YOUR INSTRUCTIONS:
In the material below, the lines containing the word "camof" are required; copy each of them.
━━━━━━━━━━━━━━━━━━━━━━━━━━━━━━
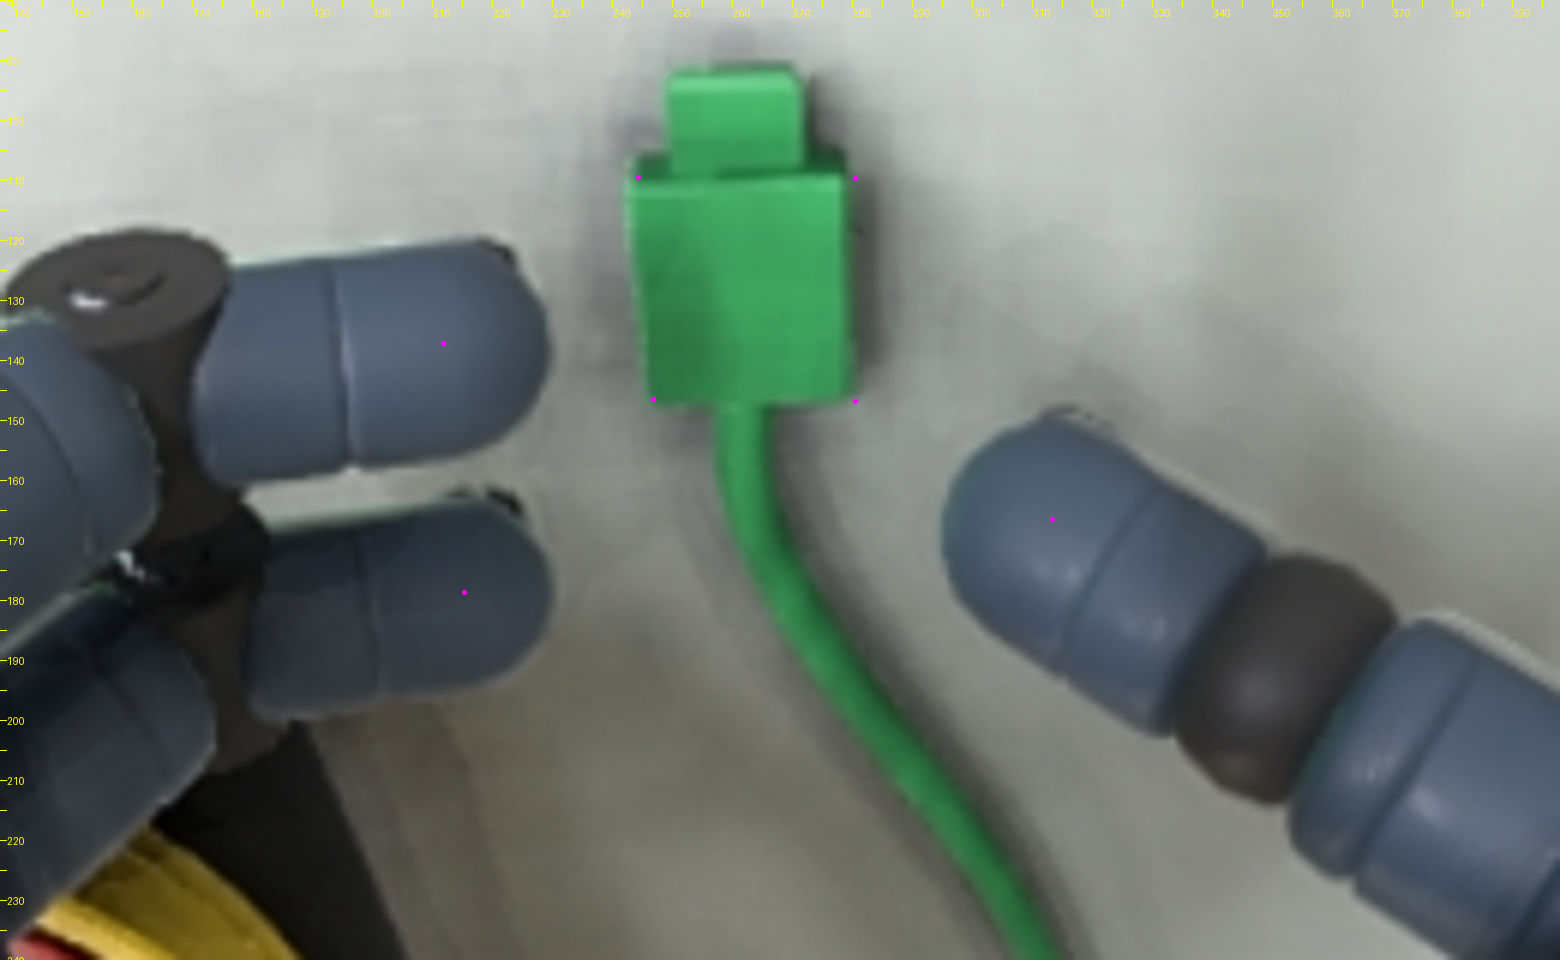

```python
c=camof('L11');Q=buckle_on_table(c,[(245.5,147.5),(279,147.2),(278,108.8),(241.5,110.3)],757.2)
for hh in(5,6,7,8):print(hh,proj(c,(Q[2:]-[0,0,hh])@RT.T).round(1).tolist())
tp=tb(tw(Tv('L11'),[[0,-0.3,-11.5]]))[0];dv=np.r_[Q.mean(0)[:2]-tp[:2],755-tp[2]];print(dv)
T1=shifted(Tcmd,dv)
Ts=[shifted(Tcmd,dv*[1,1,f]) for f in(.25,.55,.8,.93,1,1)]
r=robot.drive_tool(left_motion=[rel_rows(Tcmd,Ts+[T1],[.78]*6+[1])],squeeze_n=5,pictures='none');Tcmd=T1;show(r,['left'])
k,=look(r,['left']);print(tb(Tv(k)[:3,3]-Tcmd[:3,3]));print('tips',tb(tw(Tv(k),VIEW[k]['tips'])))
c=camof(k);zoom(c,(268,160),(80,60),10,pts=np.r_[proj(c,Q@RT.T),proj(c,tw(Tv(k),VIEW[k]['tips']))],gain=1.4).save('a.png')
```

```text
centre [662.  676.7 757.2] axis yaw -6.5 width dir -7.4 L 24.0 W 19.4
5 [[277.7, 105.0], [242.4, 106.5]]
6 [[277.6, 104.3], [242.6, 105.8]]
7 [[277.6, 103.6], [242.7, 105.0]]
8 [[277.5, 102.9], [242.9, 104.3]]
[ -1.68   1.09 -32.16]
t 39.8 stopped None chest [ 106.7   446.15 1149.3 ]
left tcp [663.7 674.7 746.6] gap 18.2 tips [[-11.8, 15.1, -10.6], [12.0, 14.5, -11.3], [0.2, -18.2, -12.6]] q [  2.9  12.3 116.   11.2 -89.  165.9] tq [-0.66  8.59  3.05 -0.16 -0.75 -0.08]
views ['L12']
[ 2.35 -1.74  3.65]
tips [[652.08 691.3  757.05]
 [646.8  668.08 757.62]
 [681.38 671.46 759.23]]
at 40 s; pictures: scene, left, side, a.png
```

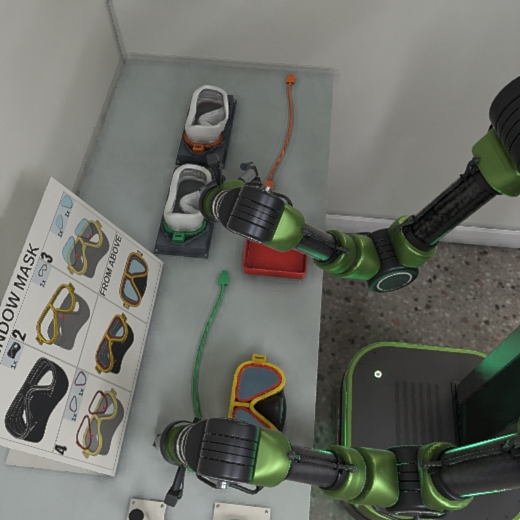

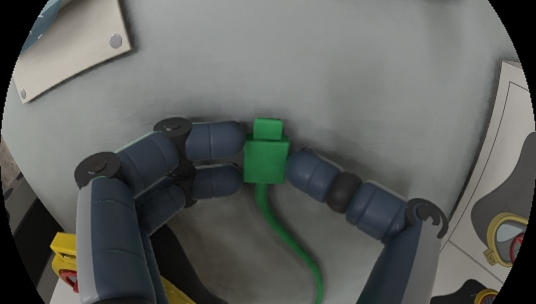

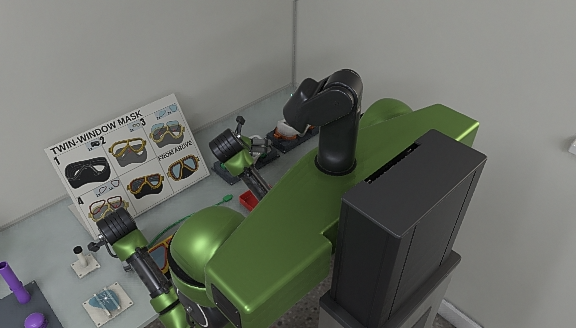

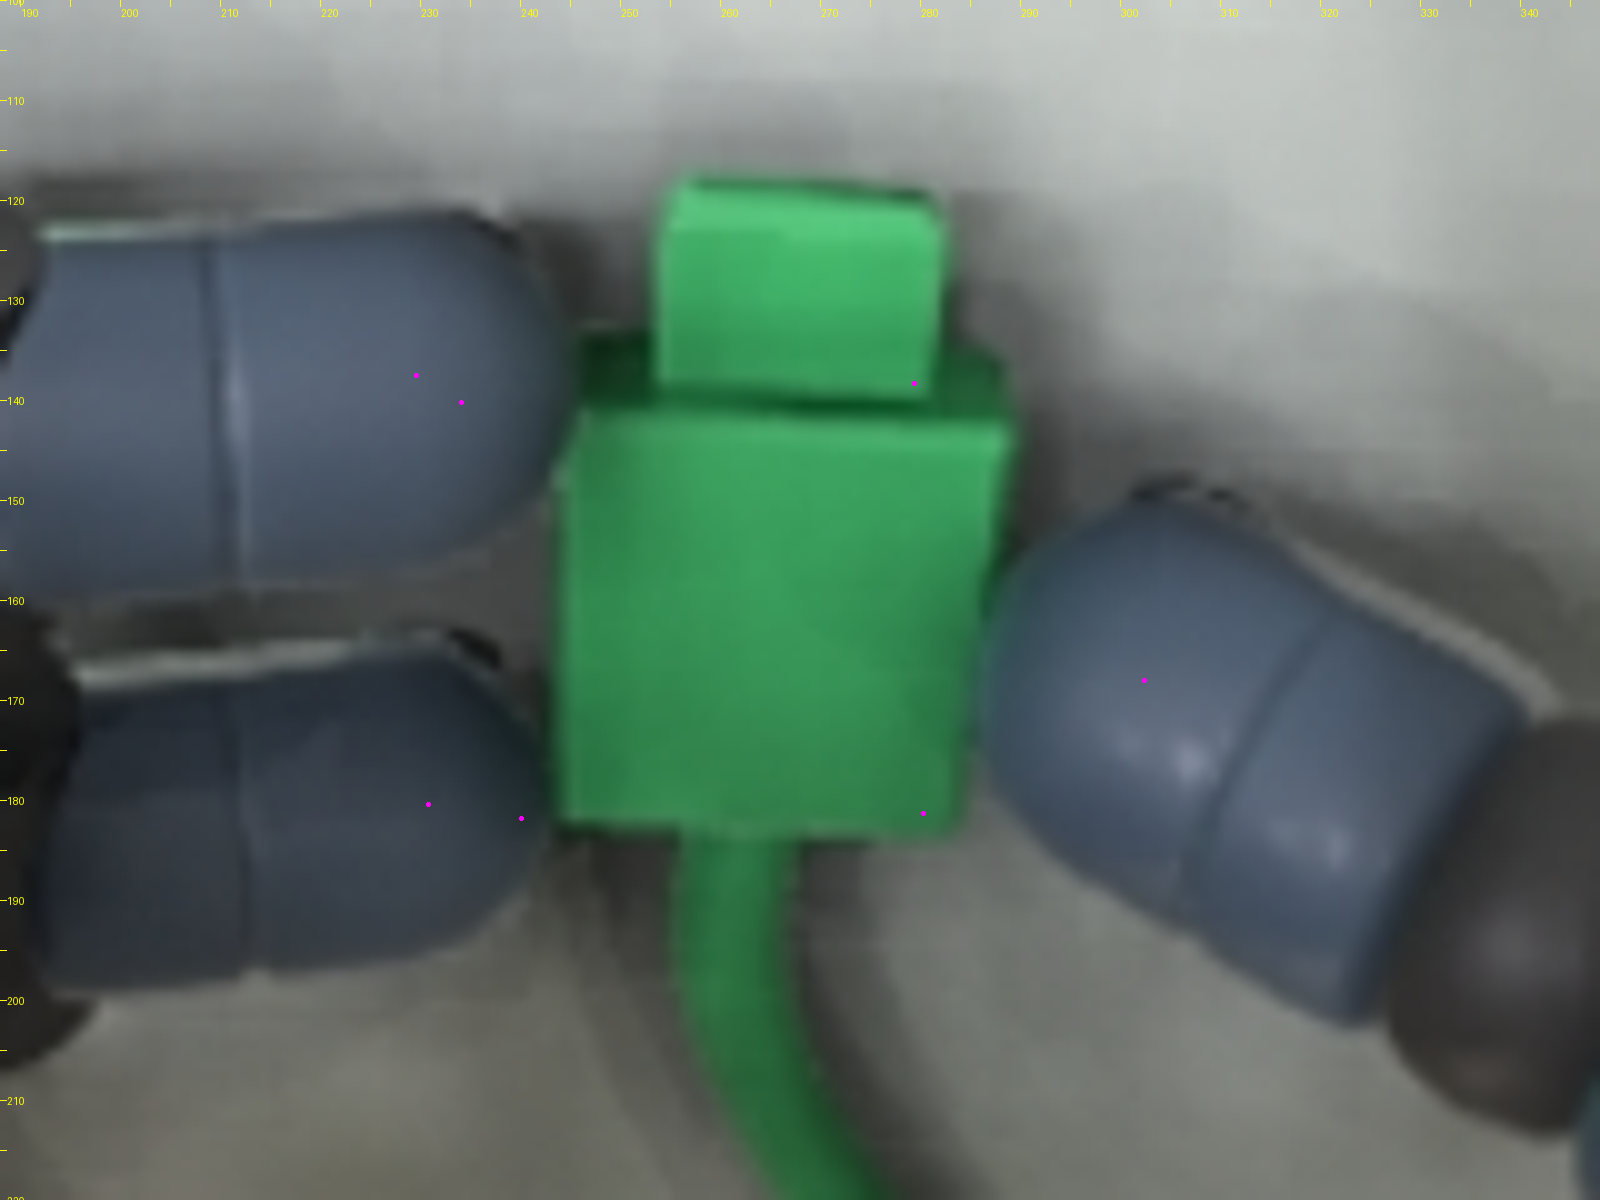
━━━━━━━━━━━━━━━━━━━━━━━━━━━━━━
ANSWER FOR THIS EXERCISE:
c=camof('L11');Q=buckle_on_table(c,[(245.5,147.5),(279,147.2),(278,108.8),(241.5,110.3)],757.2)
c=camof(k);zoom(c,(268,160),(80,60),10,pts=np.r_[proj(c,Q@RT.T),proj(c,tw(Tv(k),VIEW[k]['tips']))],gain=1.4).save('a.png')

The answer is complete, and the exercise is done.